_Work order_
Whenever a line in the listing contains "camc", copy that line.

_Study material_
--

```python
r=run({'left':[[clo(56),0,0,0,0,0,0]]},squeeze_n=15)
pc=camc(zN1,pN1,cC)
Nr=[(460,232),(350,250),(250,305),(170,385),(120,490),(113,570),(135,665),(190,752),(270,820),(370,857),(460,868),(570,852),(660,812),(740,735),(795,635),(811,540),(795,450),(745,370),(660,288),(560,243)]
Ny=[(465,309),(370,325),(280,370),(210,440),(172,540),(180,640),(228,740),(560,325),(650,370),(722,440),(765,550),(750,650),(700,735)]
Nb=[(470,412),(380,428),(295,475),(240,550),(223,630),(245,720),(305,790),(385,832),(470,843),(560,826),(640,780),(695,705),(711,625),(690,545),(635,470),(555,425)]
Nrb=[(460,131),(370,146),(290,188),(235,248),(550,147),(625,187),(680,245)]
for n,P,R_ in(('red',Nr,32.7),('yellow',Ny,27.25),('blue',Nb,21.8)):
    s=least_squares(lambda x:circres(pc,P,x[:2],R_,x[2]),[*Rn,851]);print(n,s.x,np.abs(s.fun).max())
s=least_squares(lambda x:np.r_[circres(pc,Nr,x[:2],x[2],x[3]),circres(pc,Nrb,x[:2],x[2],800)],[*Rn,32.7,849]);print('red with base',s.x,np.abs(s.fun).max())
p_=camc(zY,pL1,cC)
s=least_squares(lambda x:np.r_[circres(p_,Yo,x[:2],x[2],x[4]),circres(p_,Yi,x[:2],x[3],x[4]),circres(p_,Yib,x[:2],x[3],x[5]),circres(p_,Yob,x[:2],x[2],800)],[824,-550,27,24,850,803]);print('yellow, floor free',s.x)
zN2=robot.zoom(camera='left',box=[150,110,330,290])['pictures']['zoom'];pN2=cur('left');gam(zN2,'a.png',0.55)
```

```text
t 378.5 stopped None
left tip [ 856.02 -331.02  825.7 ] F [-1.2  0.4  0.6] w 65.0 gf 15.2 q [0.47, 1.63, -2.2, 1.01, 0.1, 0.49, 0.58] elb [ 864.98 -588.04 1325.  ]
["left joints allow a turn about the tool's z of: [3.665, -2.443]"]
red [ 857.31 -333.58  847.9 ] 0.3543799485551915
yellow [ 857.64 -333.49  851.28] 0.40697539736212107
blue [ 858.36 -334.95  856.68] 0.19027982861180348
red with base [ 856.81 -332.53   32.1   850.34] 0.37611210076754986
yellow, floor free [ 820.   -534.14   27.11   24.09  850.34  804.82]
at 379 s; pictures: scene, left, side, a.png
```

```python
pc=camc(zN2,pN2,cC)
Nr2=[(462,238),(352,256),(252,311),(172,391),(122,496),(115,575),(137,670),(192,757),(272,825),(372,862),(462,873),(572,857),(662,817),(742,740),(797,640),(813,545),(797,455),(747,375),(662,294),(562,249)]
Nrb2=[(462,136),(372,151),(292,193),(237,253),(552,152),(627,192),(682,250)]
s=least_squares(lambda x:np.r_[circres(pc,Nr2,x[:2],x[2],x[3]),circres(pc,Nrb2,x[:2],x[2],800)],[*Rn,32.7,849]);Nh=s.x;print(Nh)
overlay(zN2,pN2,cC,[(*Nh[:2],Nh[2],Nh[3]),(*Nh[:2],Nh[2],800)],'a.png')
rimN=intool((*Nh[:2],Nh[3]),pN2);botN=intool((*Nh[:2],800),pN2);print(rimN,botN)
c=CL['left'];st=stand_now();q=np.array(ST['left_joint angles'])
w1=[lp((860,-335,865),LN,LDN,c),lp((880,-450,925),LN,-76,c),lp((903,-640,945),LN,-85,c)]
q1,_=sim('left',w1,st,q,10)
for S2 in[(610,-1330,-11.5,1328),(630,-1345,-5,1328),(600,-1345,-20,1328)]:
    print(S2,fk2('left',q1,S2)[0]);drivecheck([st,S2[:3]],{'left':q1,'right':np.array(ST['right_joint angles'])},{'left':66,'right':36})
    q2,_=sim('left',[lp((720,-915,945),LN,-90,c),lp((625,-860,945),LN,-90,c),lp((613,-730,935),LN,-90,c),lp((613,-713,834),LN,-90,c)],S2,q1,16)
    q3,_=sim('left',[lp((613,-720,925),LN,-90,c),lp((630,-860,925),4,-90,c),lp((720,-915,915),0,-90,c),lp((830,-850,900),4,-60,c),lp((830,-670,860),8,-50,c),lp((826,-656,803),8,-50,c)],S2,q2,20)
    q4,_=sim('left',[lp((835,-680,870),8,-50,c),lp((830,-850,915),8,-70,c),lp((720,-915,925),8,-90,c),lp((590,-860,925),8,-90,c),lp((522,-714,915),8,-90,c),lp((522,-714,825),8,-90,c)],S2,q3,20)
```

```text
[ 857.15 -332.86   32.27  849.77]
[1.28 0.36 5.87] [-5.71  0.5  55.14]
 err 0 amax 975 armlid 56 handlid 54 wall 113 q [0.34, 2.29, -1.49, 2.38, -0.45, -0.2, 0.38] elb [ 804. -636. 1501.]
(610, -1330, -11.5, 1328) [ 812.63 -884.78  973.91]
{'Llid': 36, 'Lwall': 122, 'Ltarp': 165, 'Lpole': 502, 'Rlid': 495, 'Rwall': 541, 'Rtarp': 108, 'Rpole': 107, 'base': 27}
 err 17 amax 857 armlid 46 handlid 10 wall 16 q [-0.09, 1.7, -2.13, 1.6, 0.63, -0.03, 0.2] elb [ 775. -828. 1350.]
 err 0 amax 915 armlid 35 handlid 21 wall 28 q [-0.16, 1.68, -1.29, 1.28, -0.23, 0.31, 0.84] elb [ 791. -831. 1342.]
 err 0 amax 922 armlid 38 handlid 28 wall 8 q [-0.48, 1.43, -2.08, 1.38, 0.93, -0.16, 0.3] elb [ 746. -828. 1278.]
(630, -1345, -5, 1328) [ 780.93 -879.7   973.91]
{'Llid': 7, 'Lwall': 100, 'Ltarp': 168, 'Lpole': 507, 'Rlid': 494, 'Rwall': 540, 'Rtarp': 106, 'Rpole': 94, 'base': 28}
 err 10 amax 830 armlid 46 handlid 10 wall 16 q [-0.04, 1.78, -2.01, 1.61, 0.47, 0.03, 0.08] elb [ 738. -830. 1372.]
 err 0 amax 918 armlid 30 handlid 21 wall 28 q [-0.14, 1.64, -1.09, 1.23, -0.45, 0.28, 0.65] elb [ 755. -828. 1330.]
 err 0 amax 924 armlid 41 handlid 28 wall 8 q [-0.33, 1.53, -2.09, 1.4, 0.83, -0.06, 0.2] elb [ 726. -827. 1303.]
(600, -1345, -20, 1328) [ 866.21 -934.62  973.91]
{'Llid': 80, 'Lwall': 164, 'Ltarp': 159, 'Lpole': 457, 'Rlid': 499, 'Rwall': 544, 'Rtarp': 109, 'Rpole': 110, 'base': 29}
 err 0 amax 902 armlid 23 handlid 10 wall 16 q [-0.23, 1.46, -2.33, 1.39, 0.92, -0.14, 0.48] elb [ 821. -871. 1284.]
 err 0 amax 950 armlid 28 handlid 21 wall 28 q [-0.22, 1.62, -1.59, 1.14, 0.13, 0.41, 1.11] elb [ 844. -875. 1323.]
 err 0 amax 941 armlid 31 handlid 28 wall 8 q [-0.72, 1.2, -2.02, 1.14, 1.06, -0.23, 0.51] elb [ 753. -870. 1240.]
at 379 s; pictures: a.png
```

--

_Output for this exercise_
pc=camc(zN1,pN1,cC)
p_=camc(zY,pL1,cC)
pc=camc(zN2,pN2,cC)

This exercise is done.